How to make 5k a month in dividends? ›

To generate $5,000 per month in dividends, you would need a portfolio value of approximately $1 million invested in stocks with an average dividend yield of 5%. For example, Johnson & Johnson stock currently yields 2.7% annually. $1 million invested would generate about $27,000 per year or $2,250 per month.

How to make $500 a month in dividend stocks? ›

Dividend-paying Stocks

Shares of public companies that split profits with shareholders by paying cash dividends yield between 2% and 6% a year. With that in mind, putting $250,000 into low-yielding dividend stocks or $83,333 into high-yielding shares will get your $500 a month.

What is the 90 day rule for dividends? ›

Preferred stocks have a different holding period than common stocks and investors must hold preferred stocks for more than 90 days during a 181-day period that starts 90 days before the ex-dividend date. 2The holding period requirements are somewhat different for mutual funds.

Do dividends go up if stock price goes up? ›

While a stock's dividend may hold steady quarter-after-quarter, its dividend yield can change daily, because it is linked to the stock's price. As the stock rises, the yield drops, and vice versa.

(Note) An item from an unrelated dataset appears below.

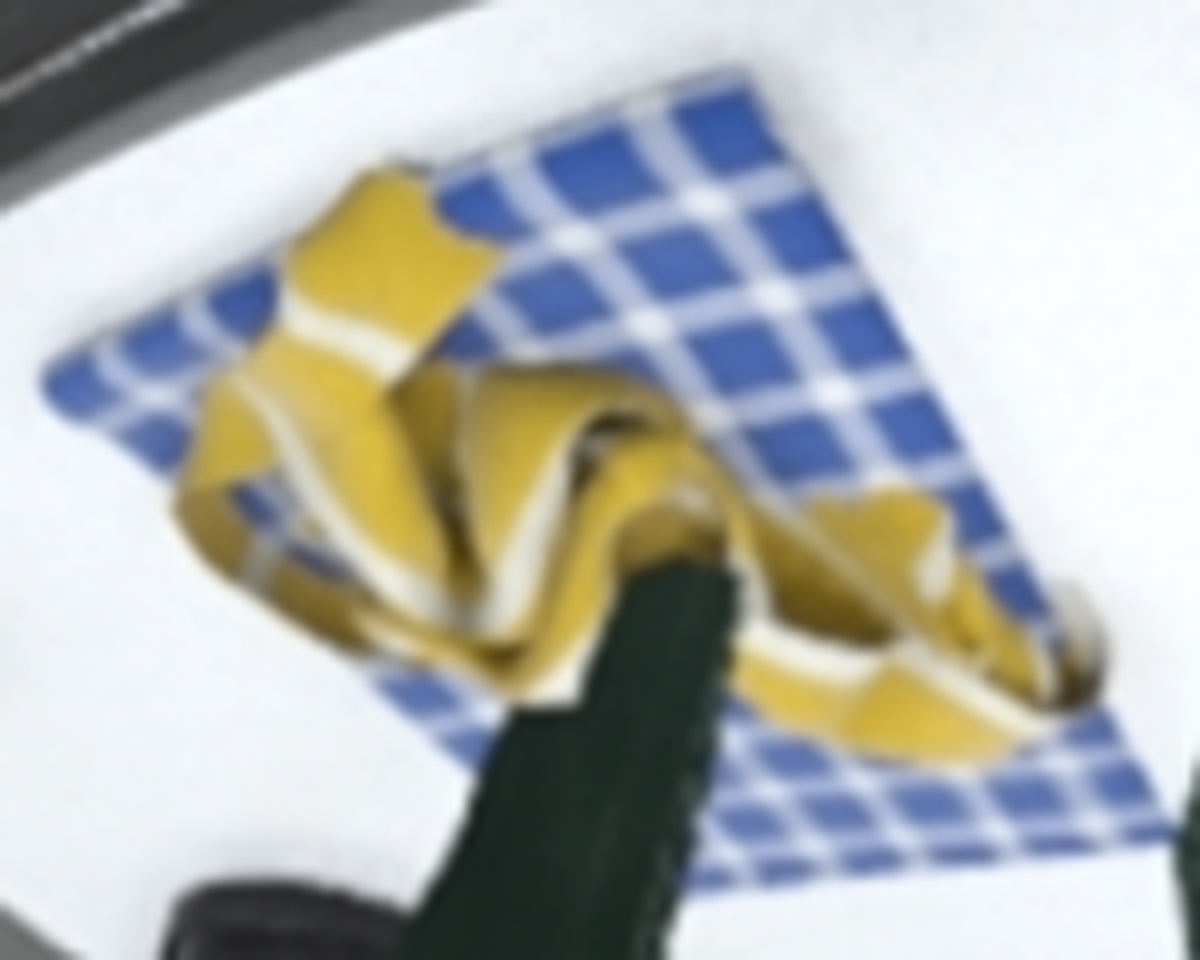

How does stock price affect dividends? ›

Dividends aren't guaranteed. Companies can, and do, cut dividends from time to time. But there's no direct connection between a company's dividend and its stock price. Just because a stock price falls doesn't mean the company will take a meat cleaver to the dividend.

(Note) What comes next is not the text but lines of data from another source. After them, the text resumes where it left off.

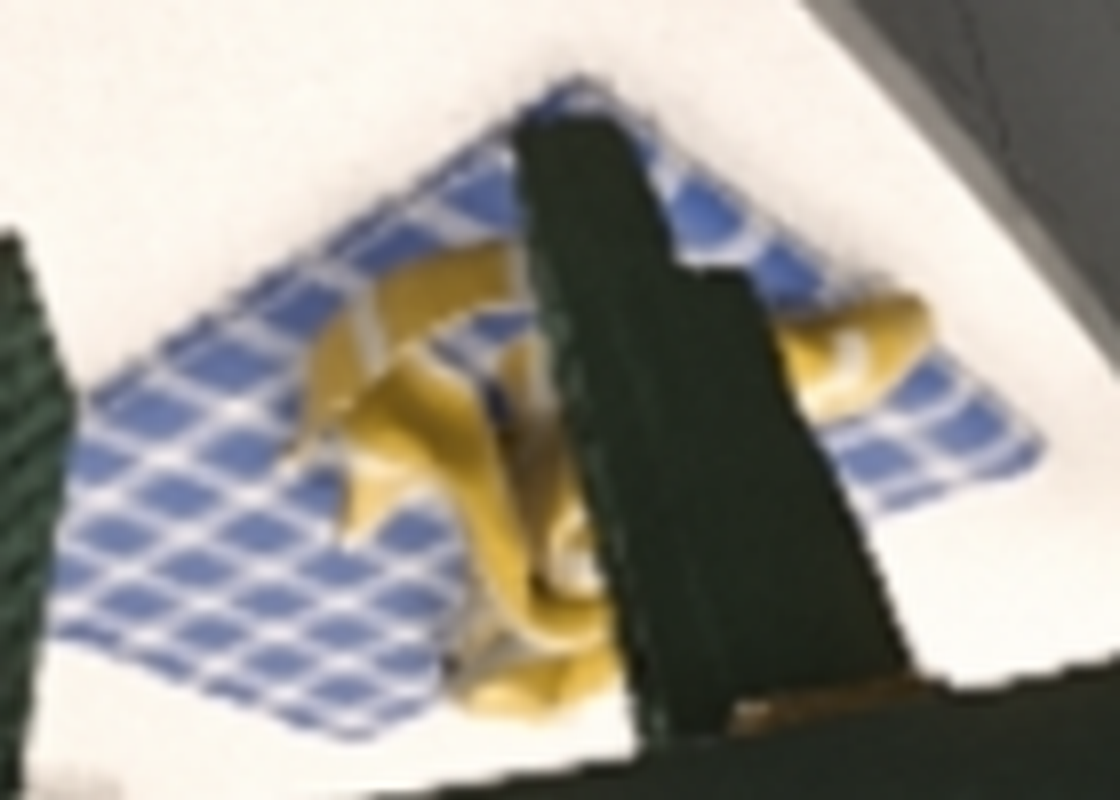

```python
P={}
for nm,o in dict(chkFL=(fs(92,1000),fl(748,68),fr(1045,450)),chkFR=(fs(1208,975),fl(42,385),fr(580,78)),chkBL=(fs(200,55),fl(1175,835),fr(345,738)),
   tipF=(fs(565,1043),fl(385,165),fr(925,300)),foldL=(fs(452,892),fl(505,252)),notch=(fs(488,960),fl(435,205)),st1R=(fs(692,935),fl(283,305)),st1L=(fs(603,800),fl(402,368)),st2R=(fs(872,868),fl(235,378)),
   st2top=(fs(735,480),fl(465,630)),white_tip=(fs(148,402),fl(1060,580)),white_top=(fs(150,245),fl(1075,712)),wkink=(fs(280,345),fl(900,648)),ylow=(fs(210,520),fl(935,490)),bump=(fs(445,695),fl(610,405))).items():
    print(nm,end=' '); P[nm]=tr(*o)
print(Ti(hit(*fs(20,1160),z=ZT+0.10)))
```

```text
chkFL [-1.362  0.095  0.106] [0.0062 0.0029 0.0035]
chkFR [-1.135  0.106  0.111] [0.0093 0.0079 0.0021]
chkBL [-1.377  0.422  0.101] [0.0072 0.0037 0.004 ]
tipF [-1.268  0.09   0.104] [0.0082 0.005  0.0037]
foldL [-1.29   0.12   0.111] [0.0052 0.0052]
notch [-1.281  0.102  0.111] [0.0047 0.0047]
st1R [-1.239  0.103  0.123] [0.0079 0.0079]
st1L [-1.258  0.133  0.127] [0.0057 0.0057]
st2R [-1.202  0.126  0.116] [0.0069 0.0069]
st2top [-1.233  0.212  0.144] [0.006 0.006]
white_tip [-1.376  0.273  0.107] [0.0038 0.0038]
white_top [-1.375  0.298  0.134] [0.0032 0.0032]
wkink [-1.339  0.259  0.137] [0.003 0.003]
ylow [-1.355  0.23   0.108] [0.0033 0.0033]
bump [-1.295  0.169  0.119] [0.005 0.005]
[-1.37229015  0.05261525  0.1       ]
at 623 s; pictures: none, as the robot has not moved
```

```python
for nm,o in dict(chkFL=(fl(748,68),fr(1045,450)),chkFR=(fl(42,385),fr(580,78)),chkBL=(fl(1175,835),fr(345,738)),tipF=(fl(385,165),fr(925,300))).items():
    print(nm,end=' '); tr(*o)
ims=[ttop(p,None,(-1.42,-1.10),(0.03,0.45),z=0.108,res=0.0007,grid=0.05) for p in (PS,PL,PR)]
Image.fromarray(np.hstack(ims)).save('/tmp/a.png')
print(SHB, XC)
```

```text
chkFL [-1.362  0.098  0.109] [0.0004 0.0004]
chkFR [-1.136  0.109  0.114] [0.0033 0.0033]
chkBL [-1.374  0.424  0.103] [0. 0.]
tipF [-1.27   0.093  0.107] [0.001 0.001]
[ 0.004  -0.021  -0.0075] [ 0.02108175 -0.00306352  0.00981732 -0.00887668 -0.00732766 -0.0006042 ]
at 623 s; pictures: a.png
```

What causes dividends to increase? ›

Dividends represent company profits that are paid to shareholders. When a dividend increase is the result of improved cash flows, it is often a positive indicator of company performance. Another reason for a dividend hike is a shift in company strategy away from investing in growth and expansion.

Does dividend depend on stock price? ›

An investor's dividend payment might depend on the type of stock, the price of the stock and how many shares they hold when the dividend is set to be paid. Whether it's a regularly occurring payment or a special dividend, the timing of dividend payments is set by the company's board.